Le maintien des assemblées générales (AG) du FMI et de la Banque Mondiale à Marrakech est une très bonne nouvelle. Secouée par le séisme du 8 septembre, la région dont la ville ocre est le chef-lieu sera donc, du 9 au 15 octobre, au cœur de l’attention mondiale. Et pas n’importe laquelle.
Les AG du FMI et de la Banque Mondiale s’apparentent à une sorte de Forum Davos, mais en plus institutionnel. S’y presseront des acteurs mondiaux du secteur public (banques centrales, ministères des Finances, etc.) aux côtés de CEO de grandes entreprises internationales du secteur privé. Sans oublier des représentants d’ONG à la force de frappe globale ainsi que des experts dans le domaine académique et universitaire.
Cette puissante faune, plaque tournante de la gouvernance mondialisée, planchera sur les grands enjeux d’aujourd’hui et de demain, dont bien entendu la transition écologique, la lutte contre la pauvreté et l’efficacité des aides fournies aux pays du Sud global.
La tenue de ce raout de haut calibre sur les terres marocaines est une aubaine. Ces AG braqueront les projecteurs sur le royaume, devenu un acteur économique et géopolitique désormais de taille sur le continent africain. Ce sera là l’occasion pour nos officiels d’en mettre plein la vue aux donneurs d’ordre mondiaux.
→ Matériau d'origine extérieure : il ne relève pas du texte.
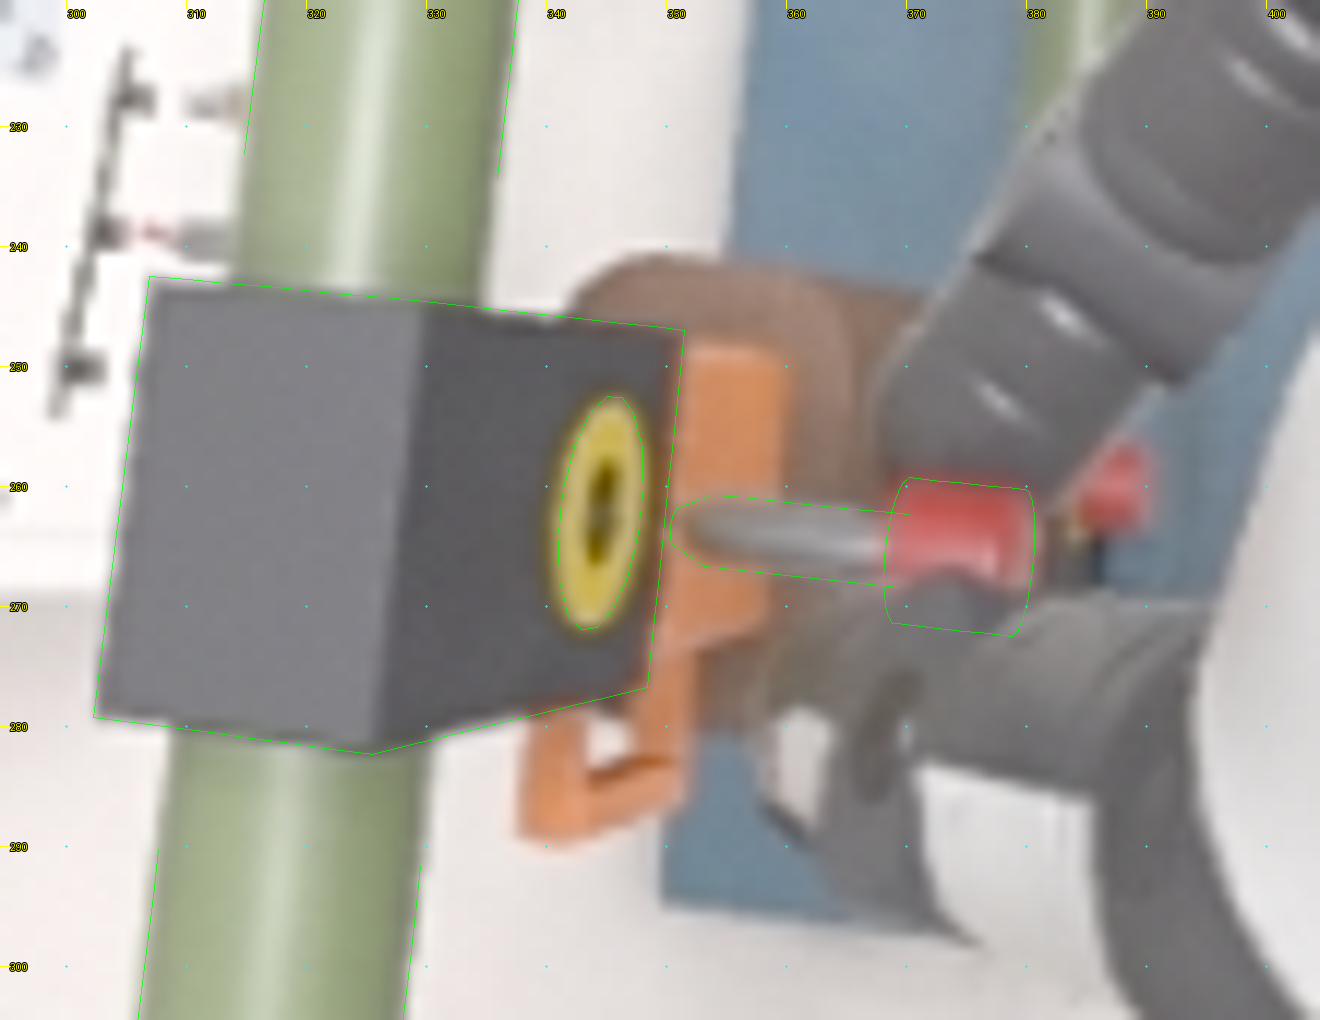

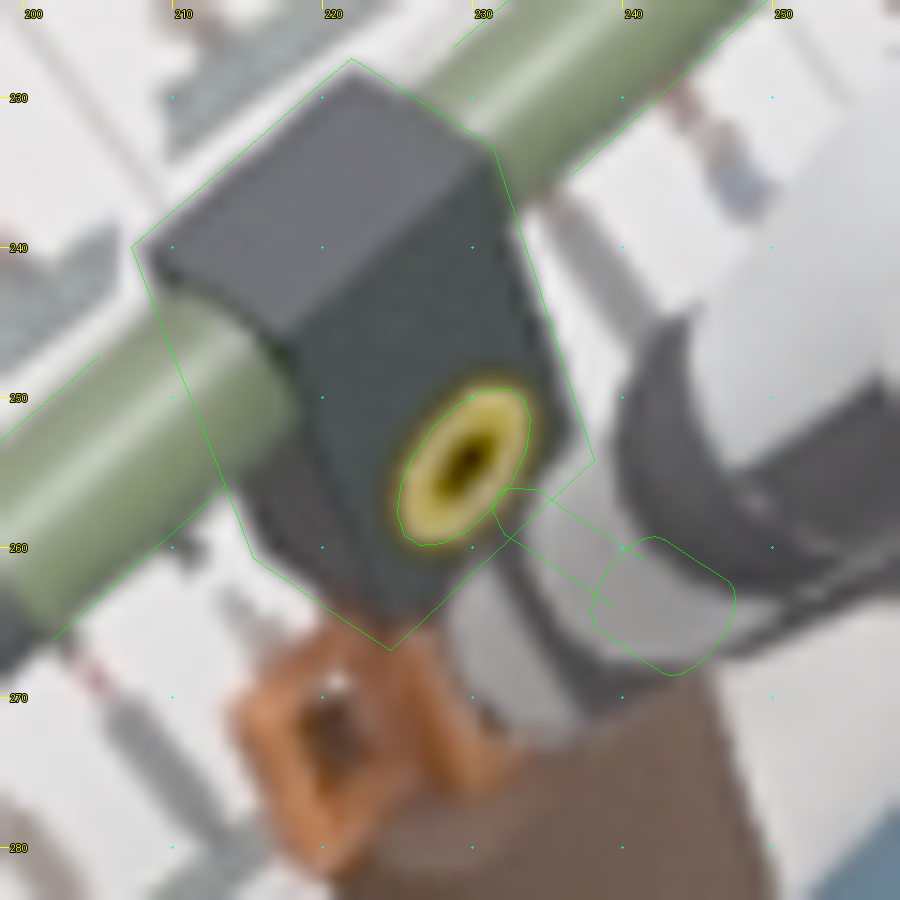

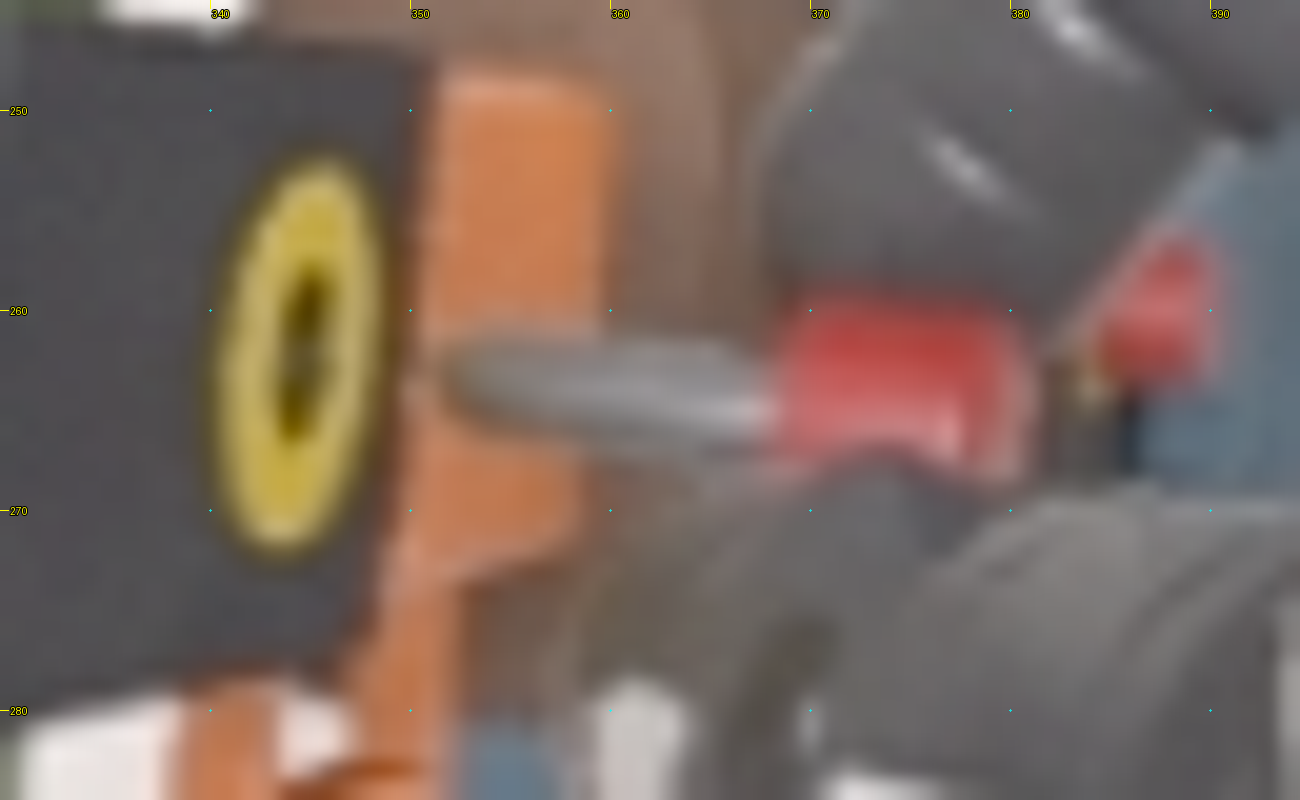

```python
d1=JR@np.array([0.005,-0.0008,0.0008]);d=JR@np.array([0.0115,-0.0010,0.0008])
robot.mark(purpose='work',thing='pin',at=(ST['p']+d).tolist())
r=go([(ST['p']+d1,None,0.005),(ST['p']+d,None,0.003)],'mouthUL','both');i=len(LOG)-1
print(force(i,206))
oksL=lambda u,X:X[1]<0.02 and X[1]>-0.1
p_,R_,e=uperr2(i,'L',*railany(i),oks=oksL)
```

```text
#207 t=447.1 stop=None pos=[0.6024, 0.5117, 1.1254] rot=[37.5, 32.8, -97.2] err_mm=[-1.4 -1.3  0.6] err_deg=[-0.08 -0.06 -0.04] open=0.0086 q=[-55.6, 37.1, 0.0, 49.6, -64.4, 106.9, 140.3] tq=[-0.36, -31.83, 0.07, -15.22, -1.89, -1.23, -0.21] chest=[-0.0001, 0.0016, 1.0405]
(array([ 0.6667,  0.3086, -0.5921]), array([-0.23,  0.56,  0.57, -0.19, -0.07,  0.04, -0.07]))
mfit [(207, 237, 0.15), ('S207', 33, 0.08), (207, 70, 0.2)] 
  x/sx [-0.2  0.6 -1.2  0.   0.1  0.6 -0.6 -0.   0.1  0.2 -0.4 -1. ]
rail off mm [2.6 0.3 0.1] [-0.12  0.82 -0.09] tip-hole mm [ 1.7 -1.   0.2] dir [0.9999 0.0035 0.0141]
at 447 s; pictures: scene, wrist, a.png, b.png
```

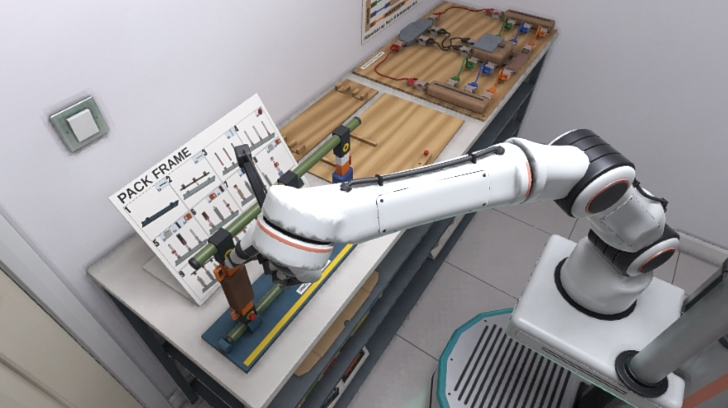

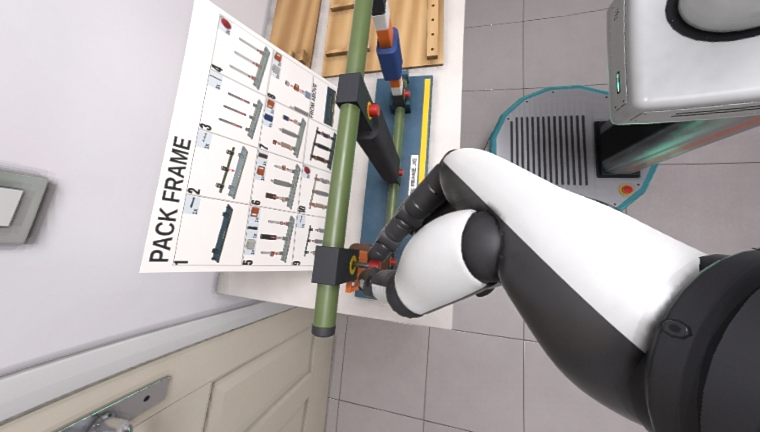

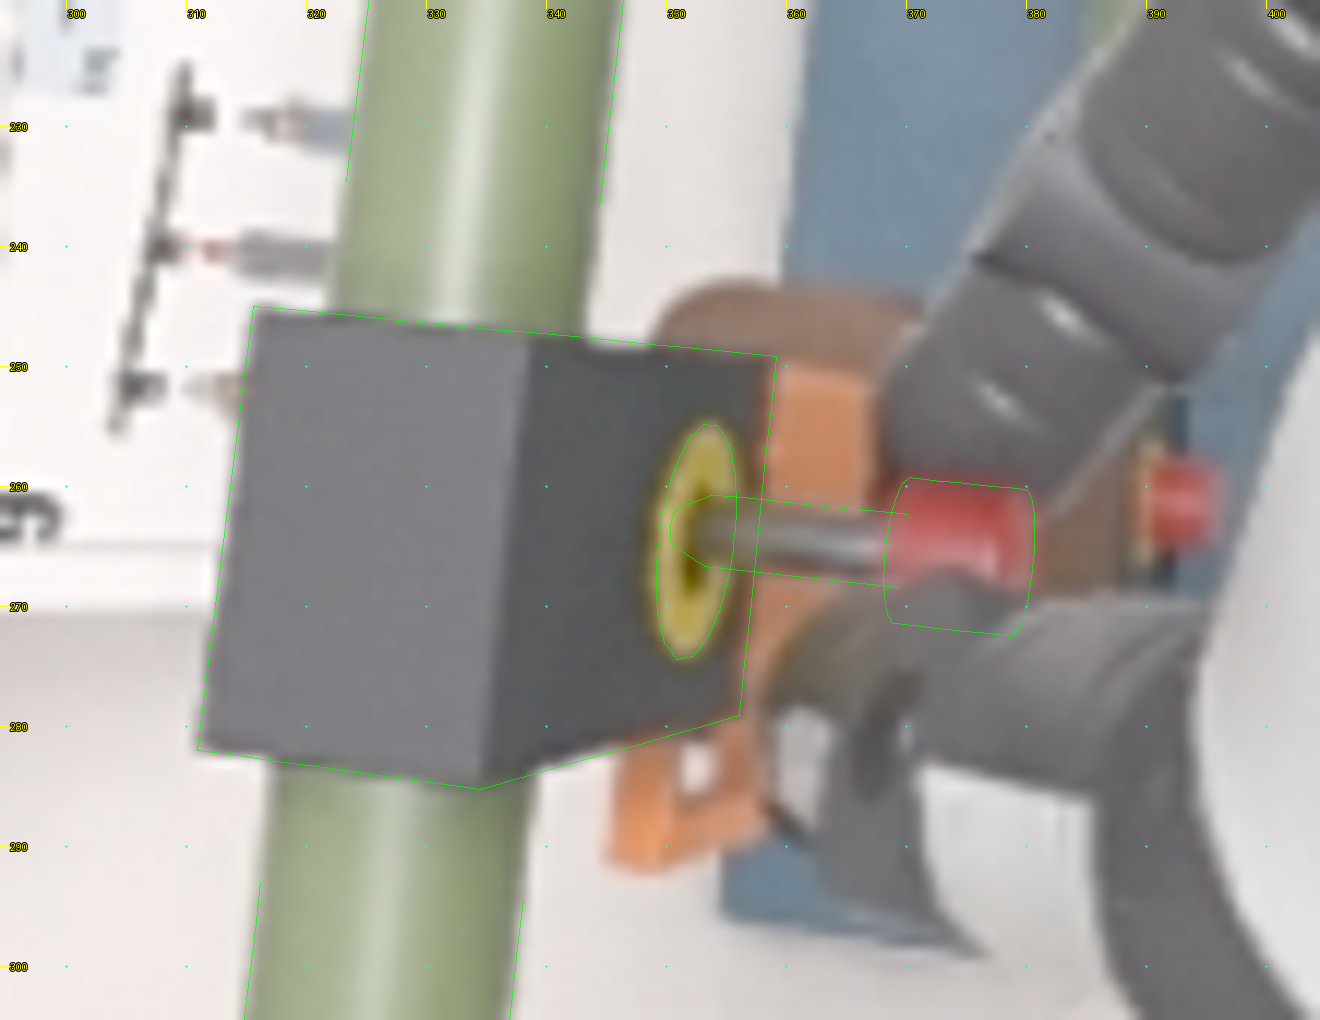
Pour une fois, c’est non nos VRP qui engagent un roadshow international pour vanter les mérites de la marque Maroc, mais c’est le roadshow qui se déplace chez nous.
L’occasion de capitaliser sur ce rassemblement des élites financières mondiales est trop belle. Nos décideurs, qui l’ont bien compris, se démènent depuis de longs mois pour valider l’organisation de l’événement dans le moindre détail. De la mobilité de et vers le campus de Bab Ighli qui abritera les assemblées générales, jusqu’à des détails aussi prosaïques que la restauration sur place, tout passe au scanner.
Le Maroc est appelé à faire un sans-faute. Car outre le fait de clignoter dans les radars du capital étranger, en prévision d’un afflux d’IDE, le royaume garde un œil sur la viabilité de ses finances publiques. En lançant dans le même temps des chantiers majeurs tels que la généralisation de la protection sociale (50 milliards par an) et le programme de reconstruction des provinces affectées par le séisme (120 milliards sur 5 ans), le gouvernement se met financièrement en difficulté.
D’autant qu’il doit simultanément parer aux dépenses classiques de fonctionnement ainsi qu’au renforcement continu de nos capacités militaires. Soyons clairs, les recettes de l’État ne peuvent, à elles seules, absorber ce volume de décaissements sans précédent.
« attention, la “générosité” dont fait preuve le FMI envers le bon élève Maroc a ses limites. Prêteur en dernier recours, l’instance de Bretton Woods peut vite retourner sa veste »
En marge du séisme, le FMI a débloqué un prêt de 1,3 milliard de dollars en faveur du Maroc afin d’y “renforcer la résilience climatique”. Mais cela ne suffira pas. Les prêteurs du consensus de Washington seront sans doute amenés à faire plus. Avec un taux d’autosuffisance fiscal d’à peine 55% des dépenses publiques, le Maroc boucle chaque année son budget avec de la dette, et les chantiers en cours ajouteront de la pression à la pression. Pour nous donc, ces AG sont à la fois une opportunité de séduire les investisseurs, mais surtout de mettre en confiance les créanciers en prévision d’emprunts futurs. Mais attention, la “générosité” dont fait preuve le FMI envers le bon élève Maroc a ses limites. Prêteur en dernier recours, l’instance de Bretton Woods peut vite retourner sa veste en cas d’insoutenabilité de la dette, ou de soupçons de défaut de paiement.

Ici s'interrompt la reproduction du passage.